Renewables Obligation for Offshore Wind

When first announced in April's Budget, the increase from 1.5 ROCs to 2.0 ROCs for every megawatt hour of energy from offshore wind farms applied only to projects reaching financial close in the financial year 2009-2010, falling back to 1.75 ROCs for projects reaching financial close in 2010-11. Today's announcement extends the entitlement to double ROCs for future projects accredited before March 2014 and is designed to support a target of 3 gigawatts of investment in offshore wind, thereby contributing to the achievement of the UK's renewable energy target.

Our view

There were a number of positive measures to encourage investment in renewable energy and low carbon infrastructure, with offshore wind being a key focus.

The extension of the window for the additional support available for offshore wind farms currently commencing construction, in particular, is a welcome boost for the offshore wind industry and provides project developers with a firmer basis with which to progress projects through the planning cycle.

In addition, the UK offshore wind industry will benefit from £50 million of funding including investment in new manufacturing and testing facilities, the benefit of which will be felt when the demand for turbines has increased following the anticipated economic recovery.

At the other end of the spectrum, there is an income tax exemption for individuals who generate small scale renewable power mainly for their own use. Today's announcement will ensure the feed-in tariffs they receive, worth on average £900 pounds a year, will not be subject to income tax.

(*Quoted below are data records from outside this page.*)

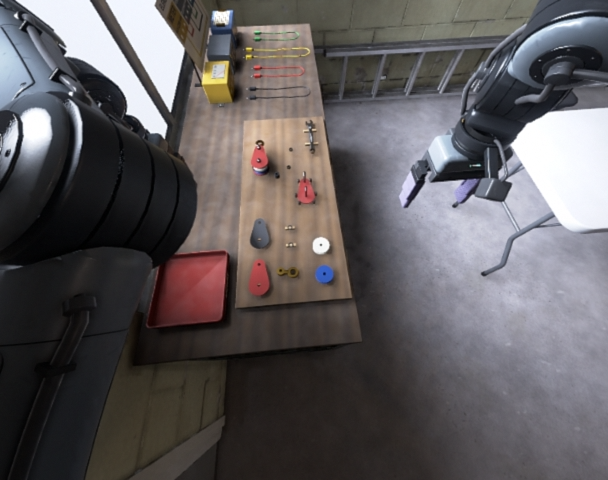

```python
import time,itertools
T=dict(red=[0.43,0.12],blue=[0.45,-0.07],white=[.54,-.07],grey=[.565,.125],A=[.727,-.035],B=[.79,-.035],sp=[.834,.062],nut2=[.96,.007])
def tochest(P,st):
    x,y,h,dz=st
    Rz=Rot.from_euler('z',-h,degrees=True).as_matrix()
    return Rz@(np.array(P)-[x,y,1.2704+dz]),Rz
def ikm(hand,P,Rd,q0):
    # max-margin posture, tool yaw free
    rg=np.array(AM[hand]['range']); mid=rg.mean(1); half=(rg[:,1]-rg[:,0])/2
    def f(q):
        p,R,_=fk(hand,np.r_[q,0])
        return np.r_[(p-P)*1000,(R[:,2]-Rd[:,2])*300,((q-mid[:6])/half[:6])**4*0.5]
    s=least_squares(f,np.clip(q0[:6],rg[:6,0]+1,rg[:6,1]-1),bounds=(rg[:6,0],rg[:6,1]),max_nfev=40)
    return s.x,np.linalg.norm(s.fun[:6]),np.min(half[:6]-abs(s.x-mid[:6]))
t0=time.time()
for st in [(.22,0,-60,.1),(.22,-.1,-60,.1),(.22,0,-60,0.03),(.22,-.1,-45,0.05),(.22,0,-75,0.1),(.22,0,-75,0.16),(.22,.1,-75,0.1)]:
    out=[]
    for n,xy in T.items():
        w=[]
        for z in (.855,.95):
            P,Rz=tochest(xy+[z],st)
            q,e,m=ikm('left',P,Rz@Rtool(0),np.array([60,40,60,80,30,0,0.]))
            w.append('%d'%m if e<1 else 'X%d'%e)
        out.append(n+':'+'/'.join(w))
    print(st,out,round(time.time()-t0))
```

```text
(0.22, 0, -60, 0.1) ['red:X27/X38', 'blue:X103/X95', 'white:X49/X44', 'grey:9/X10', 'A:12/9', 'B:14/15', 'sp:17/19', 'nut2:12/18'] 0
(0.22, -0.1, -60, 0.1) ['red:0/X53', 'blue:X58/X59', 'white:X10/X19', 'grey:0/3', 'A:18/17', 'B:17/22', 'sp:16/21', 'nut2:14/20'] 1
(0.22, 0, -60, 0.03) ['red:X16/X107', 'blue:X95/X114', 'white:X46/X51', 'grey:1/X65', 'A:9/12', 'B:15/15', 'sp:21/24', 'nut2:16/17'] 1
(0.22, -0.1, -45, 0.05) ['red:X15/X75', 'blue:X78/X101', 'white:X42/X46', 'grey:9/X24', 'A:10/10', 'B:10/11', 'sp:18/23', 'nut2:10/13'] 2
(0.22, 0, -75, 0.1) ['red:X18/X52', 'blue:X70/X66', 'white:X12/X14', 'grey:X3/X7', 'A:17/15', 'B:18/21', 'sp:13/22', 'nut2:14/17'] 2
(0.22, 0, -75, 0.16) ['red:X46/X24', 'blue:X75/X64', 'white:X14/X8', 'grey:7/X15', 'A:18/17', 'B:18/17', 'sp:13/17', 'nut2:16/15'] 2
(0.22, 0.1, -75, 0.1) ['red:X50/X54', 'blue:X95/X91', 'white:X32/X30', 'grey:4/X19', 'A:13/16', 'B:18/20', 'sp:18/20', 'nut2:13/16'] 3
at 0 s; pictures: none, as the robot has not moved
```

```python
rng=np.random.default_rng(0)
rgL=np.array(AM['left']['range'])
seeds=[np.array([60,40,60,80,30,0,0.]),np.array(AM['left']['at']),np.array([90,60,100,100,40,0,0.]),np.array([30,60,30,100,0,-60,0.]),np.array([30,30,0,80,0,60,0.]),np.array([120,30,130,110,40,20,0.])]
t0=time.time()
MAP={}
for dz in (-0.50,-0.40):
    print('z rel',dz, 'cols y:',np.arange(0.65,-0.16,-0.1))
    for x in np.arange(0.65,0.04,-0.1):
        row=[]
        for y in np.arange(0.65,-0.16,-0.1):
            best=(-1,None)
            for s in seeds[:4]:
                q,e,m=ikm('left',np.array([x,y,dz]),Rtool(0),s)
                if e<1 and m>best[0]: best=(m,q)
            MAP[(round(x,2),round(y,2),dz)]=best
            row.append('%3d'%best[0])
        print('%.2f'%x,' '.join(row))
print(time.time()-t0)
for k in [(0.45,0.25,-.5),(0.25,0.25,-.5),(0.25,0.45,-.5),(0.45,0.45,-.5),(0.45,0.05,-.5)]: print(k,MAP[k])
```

Whilst the changes are welcome, they do add to the complexity of the various incentives available for renewable energy investment. We now have ROCs, regulation, feed in tariffs and tax exemptions, all of which make it harder for investors to understand and take advantage of these. In addition, in contrast to the many positive measures introduced, the increased rate of CCL for sectors in the CCA scheme from 20 to 35% across all taxable commodities was unexpected by many and is expected to raise an additional £50 million per year. This will particularly affect large emitters, eg the steel industry for whom the benefits of CCAs can be significant.